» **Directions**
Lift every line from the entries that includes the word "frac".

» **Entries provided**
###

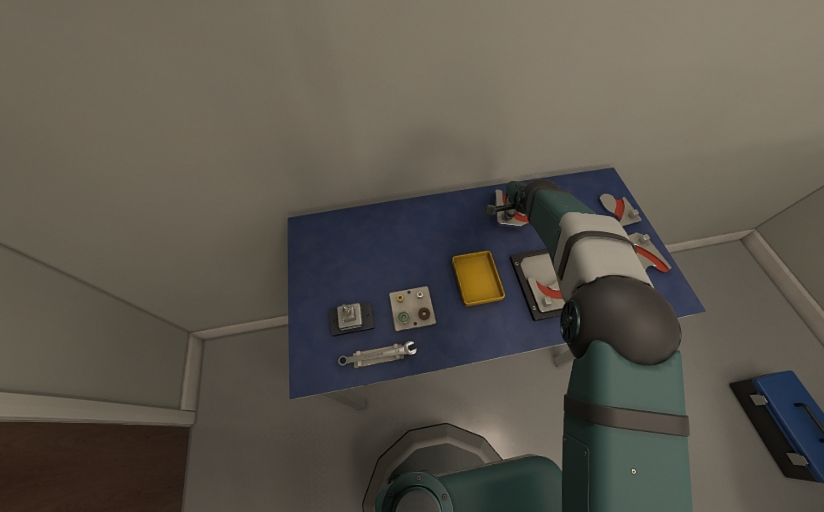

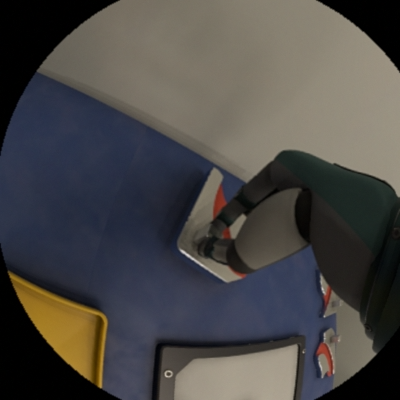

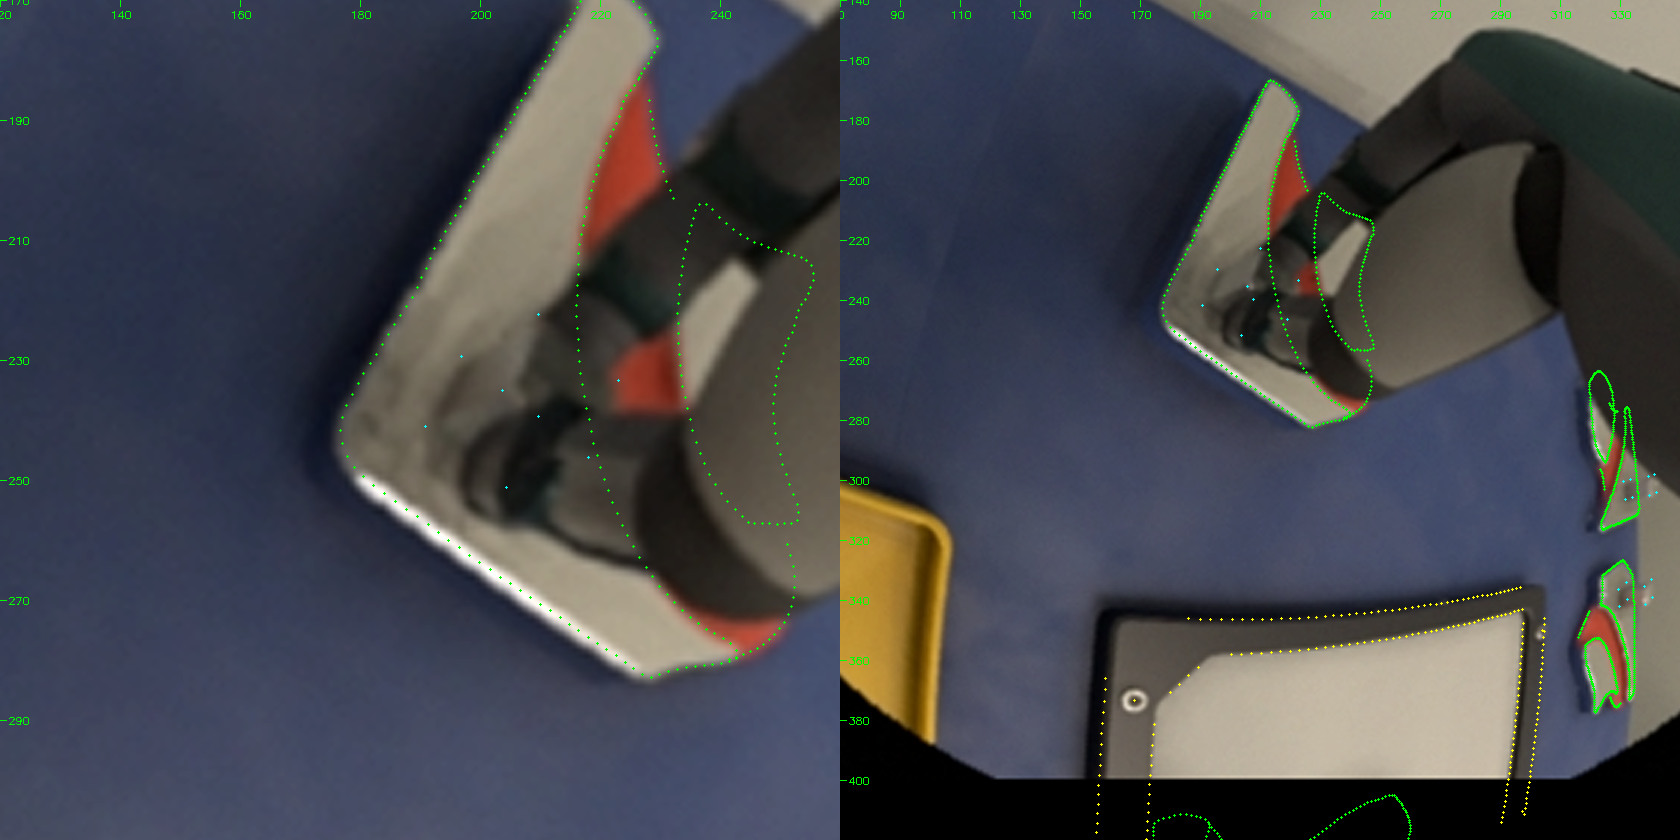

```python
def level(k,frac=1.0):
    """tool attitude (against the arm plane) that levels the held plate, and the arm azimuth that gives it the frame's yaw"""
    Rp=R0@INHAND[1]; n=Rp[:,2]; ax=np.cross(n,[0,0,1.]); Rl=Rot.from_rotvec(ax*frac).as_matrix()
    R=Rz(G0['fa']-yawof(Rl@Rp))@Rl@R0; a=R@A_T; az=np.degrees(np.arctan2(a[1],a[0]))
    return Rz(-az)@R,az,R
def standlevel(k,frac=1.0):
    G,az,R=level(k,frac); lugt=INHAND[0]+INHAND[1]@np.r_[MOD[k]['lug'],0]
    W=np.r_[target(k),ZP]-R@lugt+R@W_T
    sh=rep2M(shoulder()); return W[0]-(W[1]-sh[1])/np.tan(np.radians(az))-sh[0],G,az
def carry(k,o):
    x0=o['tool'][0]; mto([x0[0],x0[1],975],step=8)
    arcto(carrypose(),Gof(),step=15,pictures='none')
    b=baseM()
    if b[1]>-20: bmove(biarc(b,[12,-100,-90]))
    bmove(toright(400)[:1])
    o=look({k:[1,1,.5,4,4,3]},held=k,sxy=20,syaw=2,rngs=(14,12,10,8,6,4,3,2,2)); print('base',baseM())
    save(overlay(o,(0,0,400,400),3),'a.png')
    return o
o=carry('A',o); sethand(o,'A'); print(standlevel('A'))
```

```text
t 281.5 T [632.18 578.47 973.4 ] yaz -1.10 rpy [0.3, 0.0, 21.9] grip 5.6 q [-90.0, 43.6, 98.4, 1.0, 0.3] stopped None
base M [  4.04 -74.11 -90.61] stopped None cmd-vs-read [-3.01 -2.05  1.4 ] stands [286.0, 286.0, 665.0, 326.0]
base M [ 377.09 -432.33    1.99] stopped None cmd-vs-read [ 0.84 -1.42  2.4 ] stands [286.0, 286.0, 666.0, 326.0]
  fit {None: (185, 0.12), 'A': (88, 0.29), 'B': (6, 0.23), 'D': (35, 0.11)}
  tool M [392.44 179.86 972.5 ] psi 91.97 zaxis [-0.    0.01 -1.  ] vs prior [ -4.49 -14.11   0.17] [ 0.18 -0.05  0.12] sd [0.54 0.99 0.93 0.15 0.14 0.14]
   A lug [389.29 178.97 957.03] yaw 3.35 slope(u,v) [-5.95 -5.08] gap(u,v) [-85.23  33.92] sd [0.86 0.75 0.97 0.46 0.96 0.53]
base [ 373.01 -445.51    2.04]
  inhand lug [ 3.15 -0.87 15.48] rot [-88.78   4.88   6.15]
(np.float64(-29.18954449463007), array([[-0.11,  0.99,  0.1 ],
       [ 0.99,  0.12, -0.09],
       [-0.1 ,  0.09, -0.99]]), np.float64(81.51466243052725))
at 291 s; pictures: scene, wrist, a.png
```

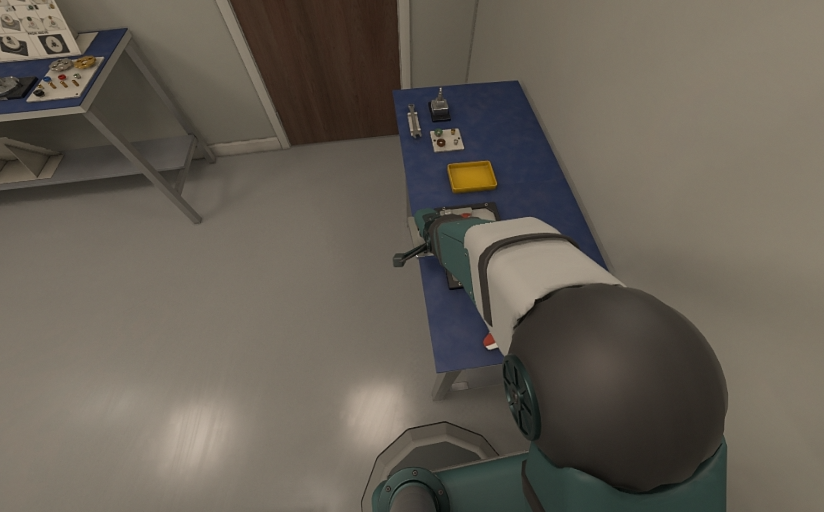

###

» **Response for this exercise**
def level(k,frac=1.0):
    Rp=R0@INHAND[1]; n=Rp[:,2]; ax=np.cross(n,[0,0,1.]); Rl=Rot.from_rotvec(ax*frac).as_matrix()
def standlevel(k,frac=1.0):
    G,az,R=level(k,frac); lugt=INHAND[0]+INHAND[1]@np.r_[MOD[k]['lug'],0]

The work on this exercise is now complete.